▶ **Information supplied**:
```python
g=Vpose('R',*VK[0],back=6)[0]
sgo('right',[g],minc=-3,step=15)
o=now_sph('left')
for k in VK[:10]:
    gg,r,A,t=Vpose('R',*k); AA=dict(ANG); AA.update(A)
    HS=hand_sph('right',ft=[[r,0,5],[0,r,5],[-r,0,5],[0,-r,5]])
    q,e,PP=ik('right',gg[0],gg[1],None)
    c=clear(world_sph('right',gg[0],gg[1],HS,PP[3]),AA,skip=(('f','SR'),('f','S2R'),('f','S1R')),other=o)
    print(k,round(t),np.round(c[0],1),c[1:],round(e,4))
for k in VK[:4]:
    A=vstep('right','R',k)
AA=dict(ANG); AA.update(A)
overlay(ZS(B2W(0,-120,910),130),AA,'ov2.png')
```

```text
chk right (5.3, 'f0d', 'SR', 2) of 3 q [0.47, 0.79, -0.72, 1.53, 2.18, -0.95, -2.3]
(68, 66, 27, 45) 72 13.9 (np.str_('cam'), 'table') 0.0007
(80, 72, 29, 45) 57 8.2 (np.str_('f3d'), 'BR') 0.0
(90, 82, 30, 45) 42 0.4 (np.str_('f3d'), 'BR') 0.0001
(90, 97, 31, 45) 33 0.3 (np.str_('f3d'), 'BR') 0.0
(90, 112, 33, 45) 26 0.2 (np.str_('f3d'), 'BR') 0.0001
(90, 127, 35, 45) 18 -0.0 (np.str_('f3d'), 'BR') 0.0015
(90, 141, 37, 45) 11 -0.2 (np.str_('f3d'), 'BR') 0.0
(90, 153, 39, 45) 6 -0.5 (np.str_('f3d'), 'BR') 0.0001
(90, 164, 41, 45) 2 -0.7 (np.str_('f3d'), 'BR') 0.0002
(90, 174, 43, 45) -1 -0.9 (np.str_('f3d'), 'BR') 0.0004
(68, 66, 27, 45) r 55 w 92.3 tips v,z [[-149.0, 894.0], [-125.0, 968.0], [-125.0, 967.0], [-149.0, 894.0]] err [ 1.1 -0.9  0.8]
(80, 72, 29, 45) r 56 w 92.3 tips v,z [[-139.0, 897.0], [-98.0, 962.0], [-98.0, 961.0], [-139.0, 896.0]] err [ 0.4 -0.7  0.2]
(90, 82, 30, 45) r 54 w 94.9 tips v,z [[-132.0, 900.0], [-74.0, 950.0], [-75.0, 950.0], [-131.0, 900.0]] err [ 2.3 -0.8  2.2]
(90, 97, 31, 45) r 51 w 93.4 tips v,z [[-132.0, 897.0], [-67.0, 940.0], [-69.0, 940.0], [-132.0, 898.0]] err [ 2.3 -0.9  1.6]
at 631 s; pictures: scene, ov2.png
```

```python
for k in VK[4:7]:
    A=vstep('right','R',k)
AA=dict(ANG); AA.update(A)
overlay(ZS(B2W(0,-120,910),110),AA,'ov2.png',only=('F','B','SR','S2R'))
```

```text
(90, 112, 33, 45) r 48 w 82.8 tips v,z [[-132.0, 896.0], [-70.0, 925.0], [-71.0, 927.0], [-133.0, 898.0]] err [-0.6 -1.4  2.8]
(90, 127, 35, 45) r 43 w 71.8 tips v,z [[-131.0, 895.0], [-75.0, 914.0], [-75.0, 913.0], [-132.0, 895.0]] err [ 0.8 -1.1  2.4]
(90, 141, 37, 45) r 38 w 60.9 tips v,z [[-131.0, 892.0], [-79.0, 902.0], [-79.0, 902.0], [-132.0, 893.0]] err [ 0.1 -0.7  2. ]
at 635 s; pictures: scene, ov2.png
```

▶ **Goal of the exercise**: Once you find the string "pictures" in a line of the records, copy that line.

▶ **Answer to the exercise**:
at 631 s; pictures: scene, ov2.png
at 635 s; pictures: scene, ov2.png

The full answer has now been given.